Вместе с добытыми штанами я поплыл вниз к замеченному с холма островку. Плыть я мог только на руках. Мое поколение так и не освоило нормальный стиль плавания кролем, а моему старомодному стилю плаванья толчками ног по-лягушачьи мешала острая боль. Но все же со своим намокшим тряпичным плотом я смог держаться на поверхности, а течение сделало все остальное.
Островок был голый, но по берегу было много всякой низкой растительности, и если держаться к ней поближе, с холма, на котором я лежал утром, увидеть меня здесь было нельзя. В четырех местах стояли аккуратные таблички с указанием на запрет ступать на островок. Почему, мне было непонятно. Очевидно, праздному лодочнику могло захотеться пристать к островку, но все, что способствует безделью, положено считать аморальным.
Свою одежду и штаны я разложил сохнуть, и сам растянулся под теплыми лучами солнца. Я не пытался осмотреть свое тело. Намокшая ткань одежды сама отделилась от поврежденной кожи, и этого было достаточно; вода сработала не хуже естественных защитных выделений организма.
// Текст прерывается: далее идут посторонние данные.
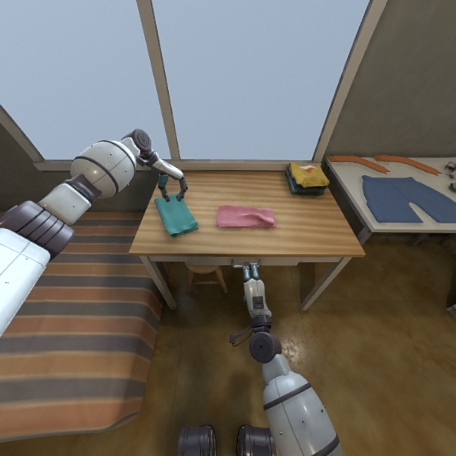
На своем островке я провел ночь на вторник и весь следующий день. Возможно, пробыл я там и ночь на среду, не знаю, — счет дням был потерян. Я чувствовал себя в раю: я безмятежно лежал голым на песке, подставив тело целительным лучам солнца. Большую часть времени я был в полузабытьи. Очнувшись, я тащился в полутень высокой травы и тростника, где засыпал, пока не начинал зябнуть; тогда я снова выползал на солнце, чтобы поджаривались и скорей рубцевались раны. Мне были доступны лишь эти два удовольствия, и оба действовали абсолютно благоприятно. О еде я не думал. По-видимому, меня трепала лихорадка, и отсутствие аппетита было естественным. По ночам мне было холодно, но не слишком. У меня было полно всякой одежды чтобы укрыться; мне казалось даже, что спалось бы лучше, не будь погода столь жаркой и безветренной.